The Day the Quiet Man Asked the Ship to Wait

Part I — The Sound Beneath the Steel

Frank touched the destroyer like a man greeting someone who had stopped breathing.

No one in the dry dock said that out loud. They only watched him: the young engineers with their tablets, the sailors with their folded arms, the officer with the tight mouth and the spotless clipboard screen. Above them, the newly refitted ship rose in floodlight and shadow, a gray wall of steel tall enough to make every person beneath it seem temporary.

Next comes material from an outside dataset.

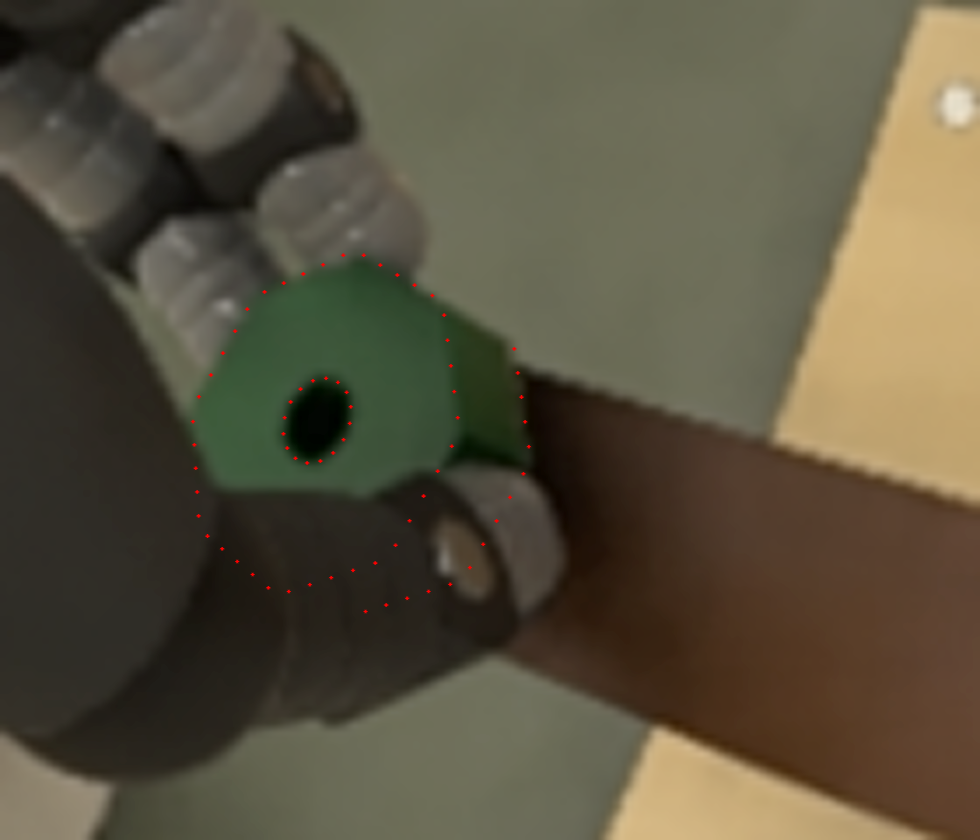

Frank was seventy-six, narrow-shouldered, and slow with one leg. His dark watch cap sat low over his ears. His faded jacket had salt along the cuffs. In his left hand he carried a wooden cane polished smooth by years of weight and weather.

In his right hand, he wore no glove.

He had taken it off the moment he reached the hull.

“Mr. Frank,” Tyler said, using the polite tone people used when they were already annoyed. “We don’t need a performance. We need a second opinion.”

Frank did not look at him.

He pressed his bare palm flat against the cold steel and leaned closer until his ear nearly touched the painted surface. The dock seemed to hold its breath around him. Somewhere above, a chain clinked. Somewhere below, water moved through a drainage channel with a soft black sound.